A common pattern with a map is to check if a key exists and then act on the value only if it does, consider:

if(!map.containsKey(key)) {
  map.put(key, new DefaultValue());
}
return map.get(key);

However this is generally considered poor, as it requires two map lookups, where this alternative only requires one:

Value result = map.get(key);
if(result == null) 
{
  result = new DefaultValue();
  map.put(key,result);
}
return result;

Yet this second implementation has it's own problems. In addition to being less concise and readable, it's potentially incorrect, as it cannot differentiate between the case where the key does not exist and where the key exists but maps explicitly to null. In individual cases of course we can create external invariants that the map will not contain null values, however in general we cannot rely on this second pattern, needing to fall back to the less efficient implementation.
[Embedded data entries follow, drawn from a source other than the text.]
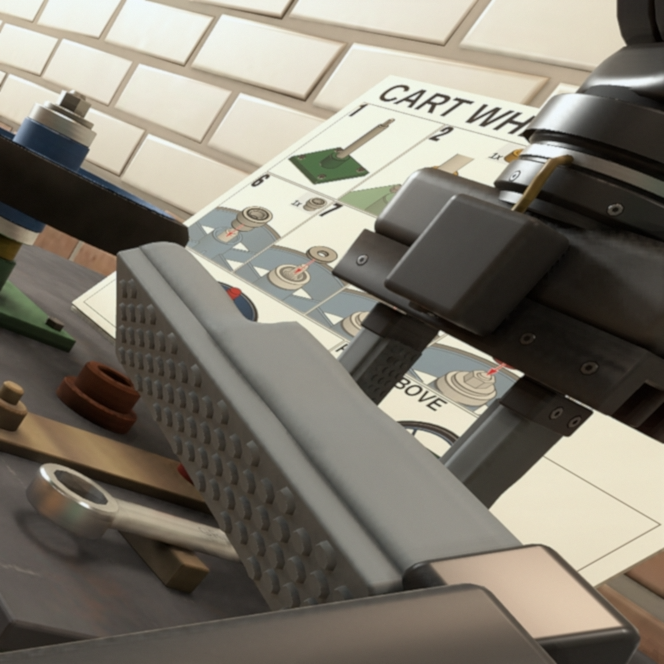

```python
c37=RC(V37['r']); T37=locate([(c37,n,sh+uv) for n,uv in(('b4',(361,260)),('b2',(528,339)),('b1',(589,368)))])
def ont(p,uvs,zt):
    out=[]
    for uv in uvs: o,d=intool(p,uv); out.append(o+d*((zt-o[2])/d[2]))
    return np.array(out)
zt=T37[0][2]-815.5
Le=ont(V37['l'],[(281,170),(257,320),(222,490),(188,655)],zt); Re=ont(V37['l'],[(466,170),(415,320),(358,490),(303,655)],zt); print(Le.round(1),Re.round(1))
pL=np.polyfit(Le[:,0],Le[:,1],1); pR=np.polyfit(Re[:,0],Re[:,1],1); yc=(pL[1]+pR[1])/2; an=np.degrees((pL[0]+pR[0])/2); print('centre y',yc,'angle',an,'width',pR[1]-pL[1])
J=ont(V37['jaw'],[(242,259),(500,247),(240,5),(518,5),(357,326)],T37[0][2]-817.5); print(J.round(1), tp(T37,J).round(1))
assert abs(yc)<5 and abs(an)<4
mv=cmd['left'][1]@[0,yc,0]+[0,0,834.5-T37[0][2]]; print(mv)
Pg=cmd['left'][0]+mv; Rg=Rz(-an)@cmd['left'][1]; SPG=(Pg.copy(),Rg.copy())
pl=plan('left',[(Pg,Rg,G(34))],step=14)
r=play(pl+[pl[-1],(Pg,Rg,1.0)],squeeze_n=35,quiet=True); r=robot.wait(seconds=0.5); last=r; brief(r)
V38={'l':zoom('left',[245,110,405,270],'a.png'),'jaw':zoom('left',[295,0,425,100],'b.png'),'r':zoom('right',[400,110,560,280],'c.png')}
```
But why does the first implementation need to be less efficient? HashMap's .containsKey() looks like this:

public boolean containsKey(Object key) {
  return getEntry(key) != null;
}

And Guava's ImmutableMap.containsKey() similarly is:

public boolean containsKey(@Nullable Object key) {
  return get(key) != null;
}

Since these calls go through all the work of doing a .get(), what is the disadvantage of caching the result of this call, and then short-circuting a successive call to .get() for the same key? It seems like the cost is a single pointer, yet the benefit would mean the "right" way to implement such a pattern is also the "efficient" way to do so.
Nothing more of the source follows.